On entering the city, tall grey buildings and cement blocks make it difficult to dispute against the “Communist dormitory” reputation Belgrade has. However, once you roll through its streets, you will quickly realise that the capital has much more to offer than anybody would initially expect.
Wherever we go, we like to walk/cycle through the place we are visiting so to taste the daily life of local people. We believe that doing so gives you much more insight into the cultural environment than simply ticking off the main touristy sights.
Letting the ex-Yugoslavia’s capital soak into our skin left us surprised and delighted to have decided to spend our day off the bike here.
Belgrade is definitely a city busting with life. The traffic is frantic but, contrarily to that, people enjoy sitting in cafes sipping coffee, beer or homemade rakija – a fruit brandy, and the national drink – at any time of the day.

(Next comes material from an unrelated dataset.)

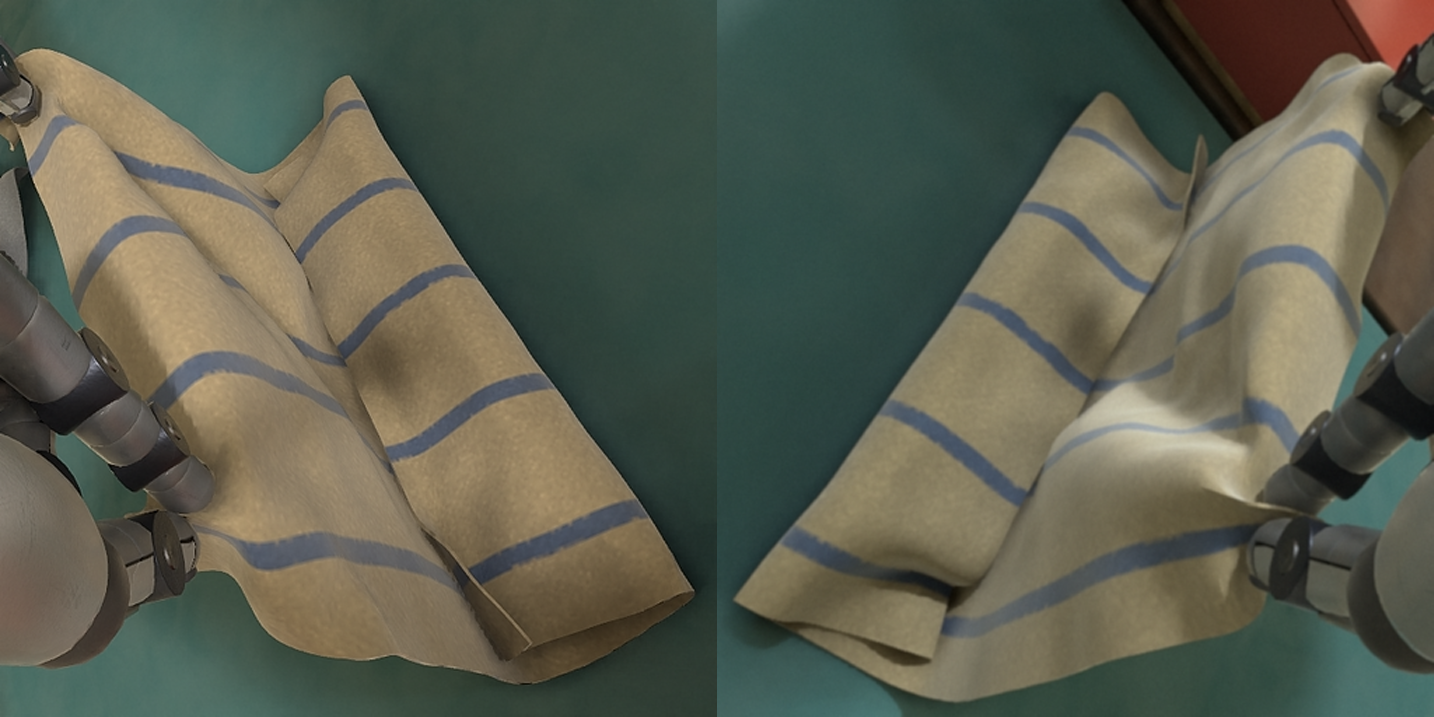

Kafanas, local bistró for social gathering, are countless. Here you can taste typical Serbian food and regional wines, and you will end up rolling out of the tavern with fully satisfied taste buds and a wallet that is not crying for help.

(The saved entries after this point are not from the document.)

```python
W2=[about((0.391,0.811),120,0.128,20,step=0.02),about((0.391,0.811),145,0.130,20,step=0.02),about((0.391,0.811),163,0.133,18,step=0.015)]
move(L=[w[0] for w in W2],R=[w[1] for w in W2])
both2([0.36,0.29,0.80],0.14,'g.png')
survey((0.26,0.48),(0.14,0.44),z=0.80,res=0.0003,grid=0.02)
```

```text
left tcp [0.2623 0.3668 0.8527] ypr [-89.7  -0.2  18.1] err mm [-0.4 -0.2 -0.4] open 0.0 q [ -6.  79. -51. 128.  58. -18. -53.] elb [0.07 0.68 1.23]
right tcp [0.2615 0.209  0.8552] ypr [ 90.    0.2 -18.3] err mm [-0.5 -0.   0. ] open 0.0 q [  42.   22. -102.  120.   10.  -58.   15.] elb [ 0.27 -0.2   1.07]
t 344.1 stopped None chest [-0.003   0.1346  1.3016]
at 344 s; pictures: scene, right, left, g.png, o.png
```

Music can be heard in every corner: buskers on the main shopping streets, a full blown up stereo fomenting a youngsters’ basketball match at the foot of the old fortress, live bands animating your nights in Skadarlija, the Bohemian quarter.
Life is relaxed, and people seem to be oblivious to the shadow of a war not too long ago finished and to the tensions still present in Southern Serbia.
Or at least, that is how it feels.
The ugly dangerous roads on entering Serbia are behind our back and Belgrade has left us longing to discover the rest of a country inhabited by a population that is eager to make up for the dark days.
Some of the buildings bombed by Nato in 1999 are still there, somehow standing in complete decay. But below the derelicts, Belgrade is pumping energy, creativity and a cultural awakening worth to be given a chance, or even a few.